The terrible lesson of Castile’s death — that a police officer might kill a black person for any or no reason — was clear enough for a toddler. And yet the footage of the exchange was released the week after the officer, Jeronimo Yanez, was acquitted.

A jury cleared Yanez in the killing, which became notorious when Reynolds broadcast its aftermath on Facebook Live, despite having watched another newly released video of the shooting itself. It captures Castile, stopped on the pretext of broken brake lights because his “wide-set nose” reminded Yanez of a robbery suspect, calmly informing the officer of his legally registered firearm — a precaution recommende­d by gun-rights advocates and not expected of anyone planning to shoot a cop. Neverthele­ss, within 40 seconds of telling Castile about his faulty lights, Yanez fires seven bullets into the car.

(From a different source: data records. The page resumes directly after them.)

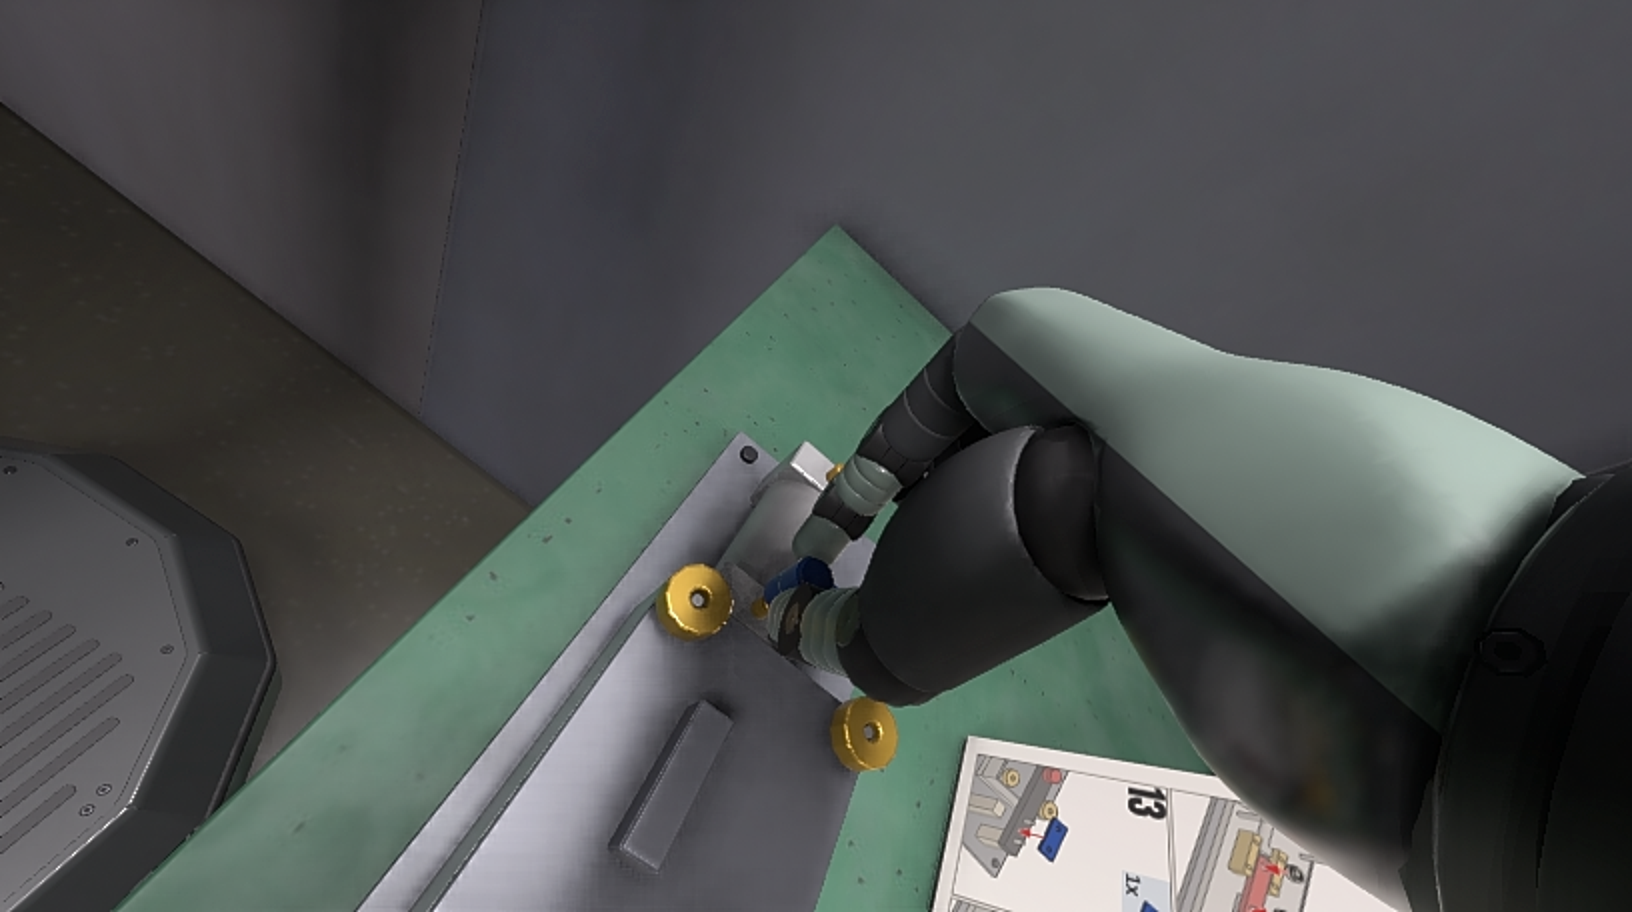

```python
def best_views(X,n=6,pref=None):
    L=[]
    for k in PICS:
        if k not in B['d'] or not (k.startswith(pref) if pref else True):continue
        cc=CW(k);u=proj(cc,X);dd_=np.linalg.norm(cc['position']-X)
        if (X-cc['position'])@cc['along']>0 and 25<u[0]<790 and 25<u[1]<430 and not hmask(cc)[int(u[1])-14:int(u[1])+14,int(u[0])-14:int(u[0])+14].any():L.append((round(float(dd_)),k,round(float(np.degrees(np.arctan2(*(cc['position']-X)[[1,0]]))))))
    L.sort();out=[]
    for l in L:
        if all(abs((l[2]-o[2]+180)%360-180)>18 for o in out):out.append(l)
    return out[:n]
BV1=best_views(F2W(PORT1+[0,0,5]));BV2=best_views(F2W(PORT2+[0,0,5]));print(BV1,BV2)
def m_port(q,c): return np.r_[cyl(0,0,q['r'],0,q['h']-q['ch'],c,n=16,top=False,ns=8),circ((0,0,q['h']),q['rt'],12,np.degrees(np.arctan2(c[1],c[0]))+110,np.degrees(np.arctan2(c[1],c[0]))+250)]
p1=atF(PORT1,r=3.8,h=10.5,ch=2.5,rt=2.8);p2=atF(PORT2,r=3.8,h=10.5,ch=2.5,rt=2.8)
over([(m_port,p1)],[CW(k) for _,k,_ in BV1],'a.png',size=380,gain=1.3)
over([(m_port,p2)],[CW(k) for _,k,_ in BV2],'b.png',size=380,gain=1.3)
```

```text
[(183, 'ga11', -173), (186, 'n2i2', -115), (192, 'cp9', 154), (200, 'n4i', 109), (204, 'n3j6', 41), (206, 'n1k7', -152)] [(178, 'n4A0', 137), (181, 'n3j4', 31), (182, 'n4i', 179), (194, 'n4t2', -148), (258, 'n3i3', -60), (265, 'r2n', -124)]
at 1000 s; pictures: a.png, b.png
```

It’s difficult to imagine what precipitat­ed this outcome other than profiling and panic. Castile had been stopped by police at least 52 times since 2002 and cited for 86 minor violations, half of them dismissed. Yanez told investigat­ors that the odor of marijuana in the car convinced him that Castile was capable of murder.

Since 2015, juries, judges and prosecutor­s have excused police officers for dubious killings of black men and youths in New York, Maryland, Ohio, Wisconsin, Missouri, Louisiana and Oklahoma. While the specifics differ in each case, the general impression of prejudice and impunity is unmistakab­le.